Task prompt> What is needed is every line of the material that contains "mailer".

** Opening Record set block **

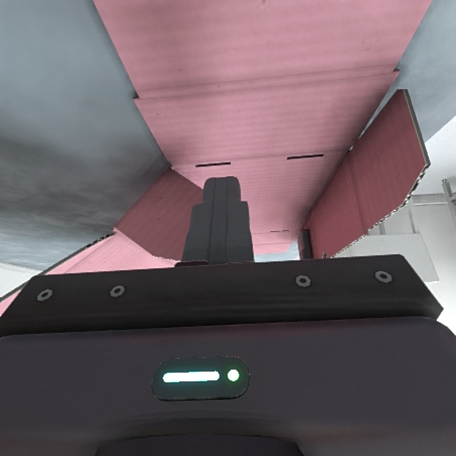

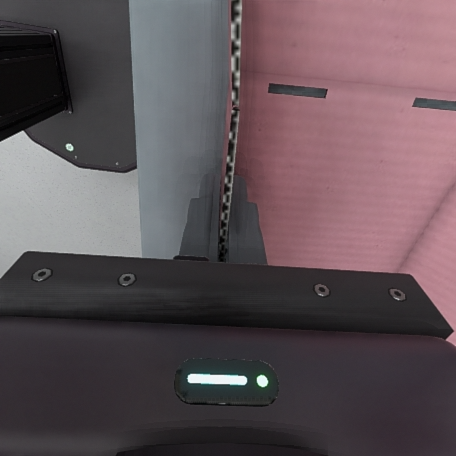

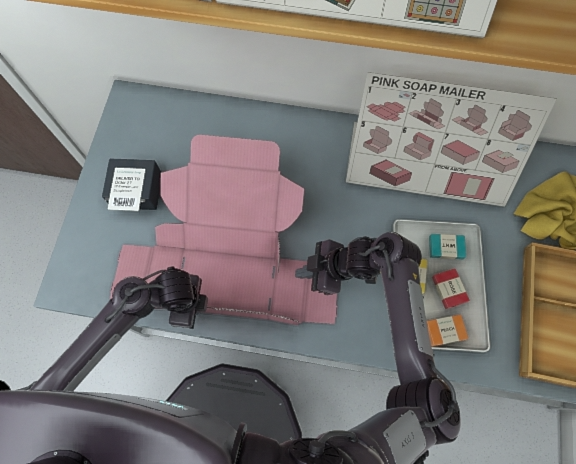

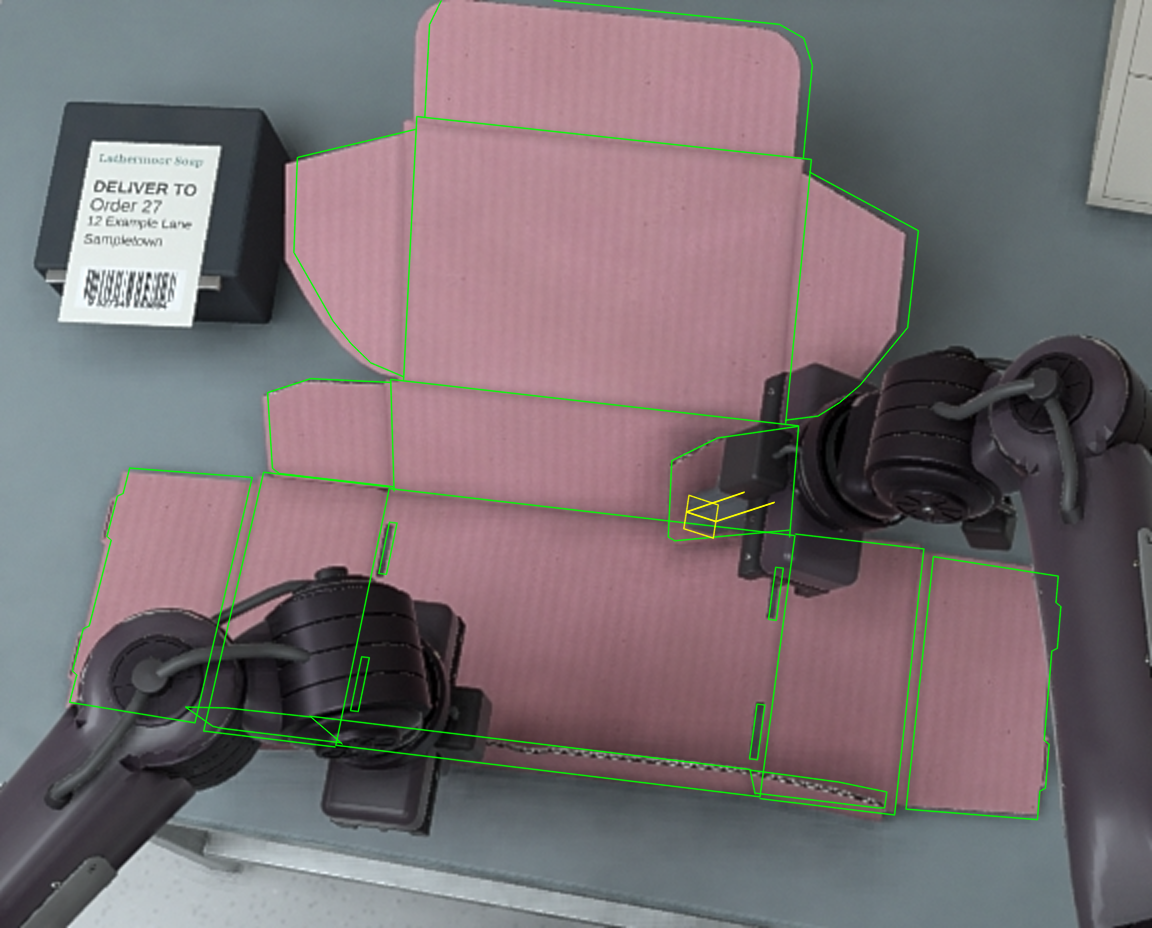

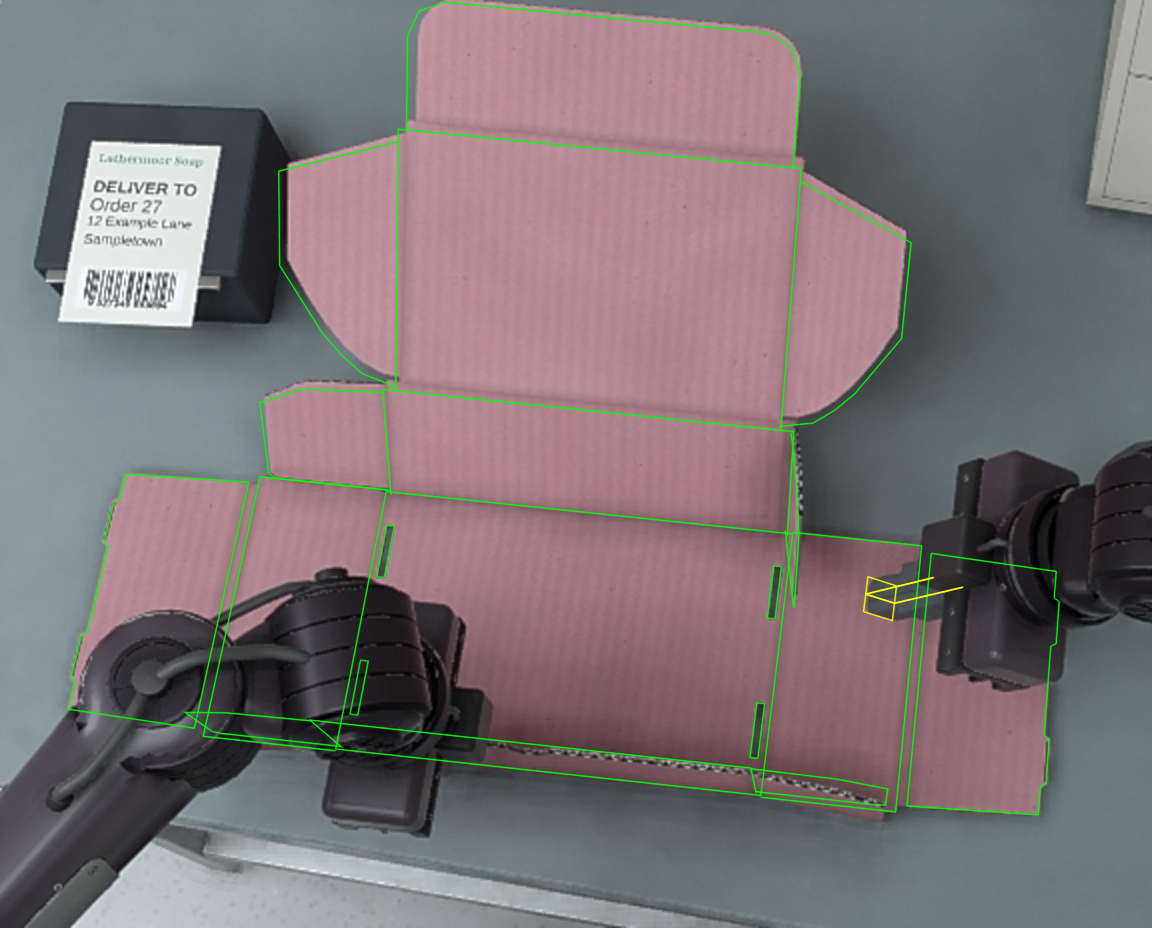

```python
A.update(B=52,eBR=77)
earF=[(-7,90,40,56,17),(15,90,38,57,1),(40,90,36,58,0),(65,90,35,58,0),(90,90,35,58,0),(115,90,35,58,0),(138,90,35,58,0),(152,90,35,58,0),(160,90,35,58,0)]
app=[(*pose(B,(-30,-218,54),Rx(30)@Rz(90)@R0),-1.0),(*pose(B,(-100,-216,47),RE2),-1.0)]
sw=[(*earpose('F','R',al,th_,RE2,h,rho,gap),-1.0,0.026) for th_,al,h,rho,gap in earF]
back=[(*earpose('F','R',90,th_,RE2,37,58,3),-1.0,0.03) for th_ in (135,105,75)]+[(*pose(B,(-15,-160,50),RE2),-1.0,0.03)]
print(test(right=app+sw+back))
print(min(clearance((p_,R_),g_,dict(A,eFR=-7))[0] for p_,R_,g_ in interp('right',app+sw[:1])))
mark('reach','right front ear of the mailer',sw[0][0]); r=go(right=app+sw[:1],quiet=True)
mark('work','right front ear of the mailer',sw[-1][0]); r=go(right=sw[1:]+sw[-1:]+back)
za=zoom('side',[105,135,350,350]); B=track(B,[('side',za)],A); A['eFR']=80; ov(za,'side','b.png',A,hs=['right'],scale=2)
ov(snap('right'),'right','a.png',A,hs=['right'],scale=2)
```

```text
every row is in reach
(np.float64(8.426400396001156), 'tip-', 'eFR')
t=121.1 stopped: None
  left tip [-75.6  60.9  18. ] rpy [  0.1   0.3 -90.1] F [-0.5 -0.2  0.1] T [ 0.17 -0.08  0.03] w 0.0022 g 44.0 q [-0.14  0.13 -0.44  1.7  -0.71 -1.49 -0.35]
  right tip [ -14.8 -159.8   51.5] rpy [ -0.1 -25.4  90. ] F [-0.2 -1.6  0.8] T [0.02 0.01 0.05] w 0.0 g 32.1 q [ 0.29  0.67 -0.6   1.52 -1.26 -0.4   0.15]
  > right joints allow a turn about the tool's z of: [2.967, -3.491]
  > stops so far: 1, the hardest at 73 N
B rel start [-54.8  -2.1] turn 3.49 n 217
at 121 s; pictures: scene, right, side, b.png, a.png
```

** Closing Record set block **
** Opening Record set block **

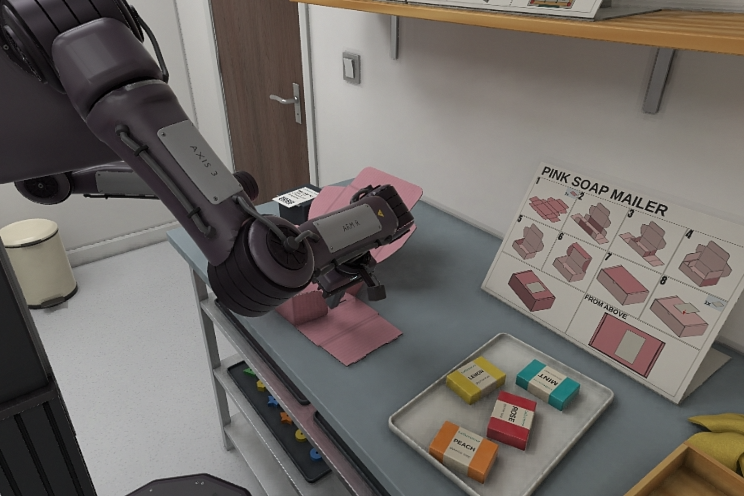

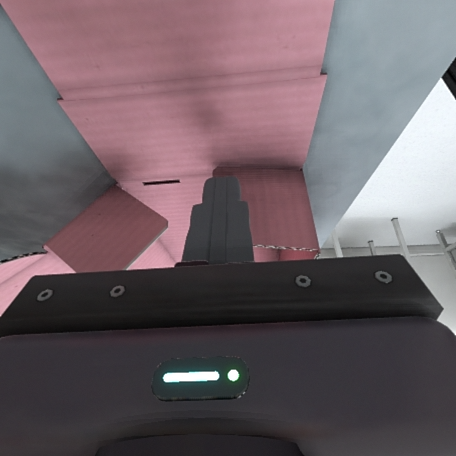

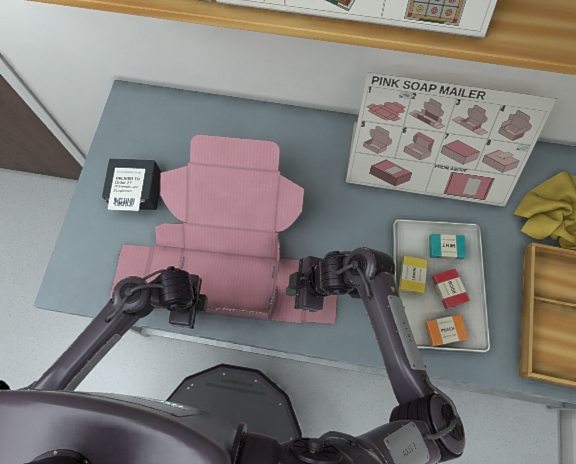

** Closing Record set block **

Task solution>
mark('reach','right front ear of the mailer',sw[0][0]); r=go(right=app+sw[:1],quiet=True)
mark('work','right front ear of the mailer',sw[-1][0]); r=go(right=sw[1:]+sw[-1:]+back)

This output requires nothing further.